The European Union is the most famous external
promoter of democracy among the Balkans’ countries. However, there are negative
external actors which promote autocracy, also called “Black Knights” (Tolstrup,
2014). The most famous Black Knight is Russia in who’s interest is to support
authoritarian leaders. Tolstrup gives two distinct modus operandi of
Black Knights: by boosting various material and strategic resources available
to the autocrat or by undergirding and solidifying regime legitimacy (Tolstrup,
2014: 4). Russia was present in the Balkans also, most notably in the case of
Serbia. Aleksandar Vučić current President, and former Prime Minister of
Serbia, has built very good relationship with Russian president Putin. Vučić enjoyed endorsement by Putin in several elections, which enabled him to show
his invincibility to the electorate. However, not only authoritarian regimes
are black knights, Tolstrup notes that “democratic external actors may also
behave as black knights” (2014: 4). In the case of Serbia, Vucic has also few
times got the endorsement from Germany’s Chancellor Angela Merkel who organized
high-profile meeting with Vučić a day before presidential elections in Serbia
in 2017. on which Vucic was the candidate. This meeting made an impression to
the electorate of Vucic’s invincibility and his policy with no alternative.
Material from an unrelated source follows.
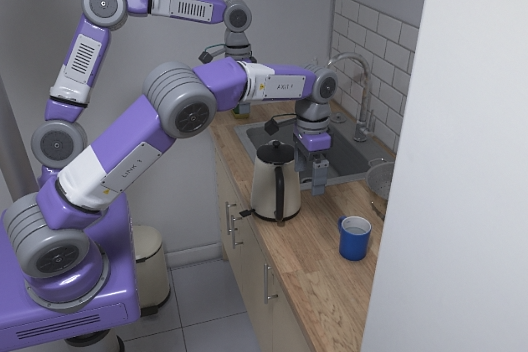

These are all elements Tolstrup mentions in his article. In the same manner the
EU member state supported authoritarian rule of Milo Đukanović in Montenegro.
Nevertheless, many authors described support for authoritarian leaders in the
Balkans as EU’s policy for ‘stabilitocracy’.
On the other hand, neighboring states of Bosnia, namely Serbia and Croatia, have been accused as black knights undermining Bosnian statehood and reform struggles (Igman Initiative 2020). Serbian government is keeping good relations with the Republika Srpska while Croatia is supporting creation of the third entity within Bosnia, which would be Croatian. This would for sure lead towards more deeper cleavages and maybe even disintegration of Bosnia and Herzegovina. Leadership of the Republika Srpska is constantly threatening that they would leave Bosnia and become independent state, Milorad Dodik, recently elected for Presidency of Bosnia and Herzegovina refuses to use official flag of the state, Croats lobbying for the third entity – all of these show how divided Bosnia is. It is so divided that its functionality is questionable quarter of century after its creation. When there is no functionality within the state, we cannot talk about the quality of democracy at all.
In the end, the Balkans region was never known for the high levels of democracy in its history. However, from the break-up of Yugoslavia, successor states have been recording improvement when it comes to the quality of democracy, until recently. Esen is arguing that Turkey is part of global democratic backslide and classifies it as a competitive authoritarian regime (Esen & Gumuscu, 2016: 1582). For him, competitive authoritarian states are not autocratic regimes, but they are not democracies either. They are somewhere in between. These states have competition among the political actors, but the competition is not fair. Other elements of competitive authoritarianism are: uneven media access, politicized state institutions, uneven access to resources, and violations of civil liberties (Esen & Gumuscu, 2016: 1585-1594). Observed states from the Balkans in this paper show same elements of competitive authoritarianism. Some of them more and some less. Therefore, we can also put Bosnia and Herzegovina, Montenegro, North Macedonia, and Serbia in the group of countries that recorded democratic backslide in past decade. Huntington in his famous theory on waves of democratization has also identified waves of de-democratization after first two waves of democratization. Maybe current global democratic backslide can be seen as third wave of de-democratization.